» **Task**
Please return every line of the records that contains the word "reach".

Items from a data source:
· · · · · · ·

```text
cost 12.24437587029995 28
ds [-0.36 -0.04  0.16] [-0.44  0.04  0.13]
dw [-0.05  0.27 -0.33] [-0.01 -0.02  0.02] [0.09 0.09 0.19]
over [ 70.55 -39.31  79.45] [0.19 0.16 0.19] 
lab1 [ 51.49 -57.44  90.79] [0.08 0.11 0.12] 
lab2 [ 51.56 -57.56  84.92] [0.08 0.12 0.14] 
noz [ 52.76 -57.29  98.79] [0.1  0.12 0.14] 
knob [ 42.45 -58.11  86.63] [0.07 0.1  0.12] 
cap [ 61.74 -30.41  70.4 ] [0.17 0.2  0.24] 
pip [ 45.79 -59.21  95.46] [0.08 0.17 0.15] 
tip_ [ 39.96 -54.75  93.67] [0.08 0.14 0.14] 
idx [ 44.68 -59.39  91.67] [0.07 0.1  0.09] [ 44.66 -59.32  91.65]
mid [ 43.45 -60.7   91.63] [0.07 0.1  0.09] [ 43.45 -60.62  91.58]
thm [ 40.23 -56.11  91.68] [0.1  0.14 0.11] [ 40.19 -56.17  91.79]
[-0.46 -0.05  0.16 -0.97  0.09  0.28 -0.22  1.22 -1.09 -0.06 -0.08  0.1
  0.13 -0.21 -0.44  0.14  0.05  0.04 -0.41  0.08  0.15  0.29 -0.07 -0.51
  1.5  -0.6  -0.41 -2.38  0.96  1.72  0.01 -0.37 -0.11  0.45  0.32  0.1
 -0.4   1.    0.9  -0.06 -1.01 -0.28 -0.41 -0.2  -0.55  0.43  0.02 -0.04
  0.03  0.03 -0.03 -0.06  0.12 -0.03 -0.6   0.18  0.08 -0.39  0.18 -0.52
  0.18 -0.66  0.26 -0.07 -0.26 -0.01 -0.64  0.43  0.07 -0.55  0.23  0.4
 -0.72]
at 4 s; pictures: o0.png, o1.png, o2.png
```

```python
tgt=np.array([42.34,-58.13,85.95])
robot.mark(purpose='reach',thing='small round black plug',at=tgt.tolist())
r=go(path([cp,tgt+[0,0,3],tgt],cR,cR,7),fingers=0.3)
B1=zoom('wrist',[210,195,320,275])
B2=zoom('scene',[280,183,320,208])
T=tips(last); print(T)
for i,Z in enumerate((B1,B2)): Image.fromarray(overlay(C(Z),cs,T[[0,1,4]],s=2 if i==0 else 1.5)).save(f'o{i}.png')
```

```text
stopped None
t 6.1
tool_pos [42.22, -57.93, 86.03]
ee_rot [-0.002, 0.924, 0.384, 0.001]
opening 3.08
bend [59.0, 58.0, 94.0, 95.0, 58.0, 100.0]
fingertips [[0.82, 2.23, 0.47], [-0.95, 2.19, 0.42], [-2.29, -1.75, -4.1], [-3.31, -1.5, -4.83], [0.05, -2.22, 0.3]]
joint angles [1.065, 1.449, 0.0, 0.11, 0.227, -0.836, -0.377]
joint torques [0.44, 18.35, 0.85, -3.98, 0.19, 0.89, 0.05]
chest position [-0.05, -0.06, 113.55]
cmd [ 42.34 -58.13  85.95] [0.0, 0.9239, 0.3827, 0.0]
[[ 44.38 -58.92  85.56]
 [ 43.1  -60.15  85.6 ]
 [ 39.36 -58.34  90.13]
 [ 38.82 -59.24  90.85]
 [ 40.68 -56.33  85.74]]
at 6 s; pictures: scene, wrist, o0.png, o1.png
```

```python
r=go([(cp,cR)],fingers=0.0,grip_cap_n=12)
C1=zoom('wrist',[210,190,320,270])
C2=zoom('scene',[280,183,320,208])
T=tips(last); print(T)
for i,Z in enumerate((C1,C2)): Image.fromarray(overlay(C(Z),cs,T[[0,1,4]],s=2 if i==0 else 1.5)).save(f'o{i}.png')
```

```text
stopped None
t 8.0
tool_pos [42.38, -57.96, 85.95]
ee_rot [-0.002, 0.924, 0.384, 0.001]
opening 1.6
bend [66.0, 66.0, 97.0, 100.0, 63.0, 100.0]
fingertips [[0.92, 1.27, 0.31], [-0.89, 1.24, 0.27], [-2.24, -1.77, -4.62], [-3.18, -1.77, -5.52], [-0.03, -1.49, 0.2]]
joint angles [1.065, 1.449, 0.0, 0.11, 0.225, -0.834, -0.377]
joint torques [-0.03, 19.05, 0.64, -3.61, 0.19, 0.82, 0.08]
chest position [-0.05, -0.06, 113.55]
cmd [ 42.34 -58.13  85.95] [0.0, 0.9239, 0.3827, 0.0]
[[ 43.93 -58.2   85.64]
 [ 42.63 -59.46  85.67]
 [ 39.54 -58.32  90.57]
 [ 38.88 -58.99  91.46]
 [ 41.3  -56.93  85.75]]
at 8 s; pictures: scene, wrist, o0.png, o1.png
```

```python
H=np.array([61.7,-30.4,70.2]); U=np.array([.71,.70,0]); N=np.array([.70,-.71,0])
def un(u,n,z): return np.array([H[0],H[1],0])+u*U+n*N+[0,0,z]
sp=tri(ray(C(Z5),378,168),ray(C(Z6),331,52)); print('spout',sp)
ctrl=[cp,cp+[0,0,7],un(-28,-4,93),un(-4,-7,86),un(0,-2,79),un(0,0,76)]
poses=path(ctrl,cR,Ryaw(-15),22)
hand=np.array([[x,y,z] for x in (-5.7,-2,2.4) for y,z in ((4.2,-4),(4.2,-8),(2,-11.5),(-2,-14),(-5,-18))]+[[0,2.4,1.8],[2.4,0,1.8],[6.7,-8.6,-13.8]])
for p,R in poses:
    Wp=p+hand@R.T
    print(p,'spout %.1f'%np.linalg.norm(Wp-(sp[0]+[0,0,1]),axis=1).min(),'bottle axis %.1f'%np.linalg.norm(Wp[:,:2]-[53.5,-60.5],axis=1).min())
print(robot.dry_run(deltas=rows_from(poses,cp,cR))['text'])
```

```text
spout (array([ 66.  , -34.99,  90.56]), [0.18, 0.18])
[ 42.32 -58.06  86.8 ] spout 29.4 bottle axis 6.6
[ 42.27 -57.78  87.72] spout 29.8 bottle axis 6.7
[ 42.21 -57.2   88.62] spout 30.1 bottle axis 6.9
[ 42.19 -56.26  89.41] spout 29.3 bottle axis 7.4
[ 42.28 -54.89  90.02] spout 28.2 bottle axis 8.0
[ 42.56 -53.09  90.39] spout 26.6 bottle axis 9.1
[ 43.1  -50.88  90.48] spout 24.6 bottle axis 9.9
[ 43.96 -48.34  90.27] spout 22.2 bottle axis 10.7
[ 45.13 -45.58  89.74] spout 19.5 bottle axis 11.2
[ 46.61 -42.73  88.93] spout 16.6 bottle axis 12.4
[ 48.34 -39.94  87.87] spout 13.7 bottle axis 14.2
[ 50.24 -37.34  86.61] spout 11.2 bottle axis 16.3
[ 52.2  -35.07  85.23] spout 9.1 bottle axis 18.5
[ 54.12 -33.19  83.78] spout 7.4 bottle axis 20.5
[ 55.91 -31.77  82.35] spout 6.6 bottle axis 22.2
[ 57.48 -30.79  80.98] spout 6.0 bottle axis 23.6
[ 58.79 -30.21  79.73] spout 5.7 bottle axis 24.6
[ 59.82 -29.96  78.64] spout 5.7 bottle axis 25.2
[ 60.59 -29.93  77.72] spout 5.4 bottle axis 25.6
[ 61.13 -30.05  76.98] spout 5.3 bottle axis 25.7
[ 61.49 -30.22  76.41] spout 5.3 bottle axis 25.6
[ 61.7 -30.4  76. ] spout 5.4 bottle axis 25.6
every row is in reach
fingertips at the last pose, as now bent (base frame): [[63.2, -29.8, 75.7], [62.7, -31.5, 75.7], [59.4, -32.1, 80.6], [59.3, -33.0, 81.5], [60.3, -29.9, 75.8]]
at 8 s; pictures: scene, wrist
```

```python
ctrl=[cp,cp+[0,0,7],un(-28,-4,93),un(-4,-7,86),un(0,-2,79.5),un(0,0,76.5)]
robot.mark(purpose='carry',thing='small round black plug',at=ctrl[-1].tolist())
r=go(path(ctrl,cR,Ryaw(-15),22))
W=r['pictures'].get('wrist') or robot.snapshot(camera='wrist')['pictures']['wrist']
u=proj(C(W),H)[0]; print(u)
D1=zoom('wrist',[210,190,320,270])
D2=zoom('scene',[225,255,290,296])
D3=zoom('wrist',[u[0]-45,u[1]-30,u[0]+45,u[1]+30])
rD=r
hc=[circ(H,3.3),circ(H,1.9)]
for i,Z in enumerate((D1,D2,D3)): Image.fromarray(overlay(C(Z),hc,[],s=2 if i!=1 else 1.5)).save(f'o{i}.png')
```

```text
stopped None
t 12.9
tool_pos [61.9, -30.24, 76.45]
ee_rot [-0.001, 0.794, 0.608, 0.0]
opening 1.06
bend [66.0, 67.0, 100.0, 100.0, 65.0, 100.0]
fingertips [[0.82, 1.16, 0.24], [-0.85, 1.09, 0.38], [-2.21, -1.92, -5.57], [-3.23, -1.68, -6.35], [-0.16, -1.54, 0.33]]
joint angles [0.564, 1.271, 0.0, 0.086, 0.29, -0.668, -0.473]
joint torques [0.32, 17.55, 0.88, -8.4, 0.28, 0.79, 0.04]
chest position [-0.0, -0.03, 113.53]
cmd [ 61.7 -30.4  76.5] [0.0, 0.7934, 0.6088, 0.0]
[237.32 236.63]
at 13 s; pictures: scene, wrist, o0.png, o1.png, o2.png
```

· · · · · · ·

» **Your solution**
robot.mark(purpose='reach',thing='small round black plug',at=tgt.tolist())
every row is in reach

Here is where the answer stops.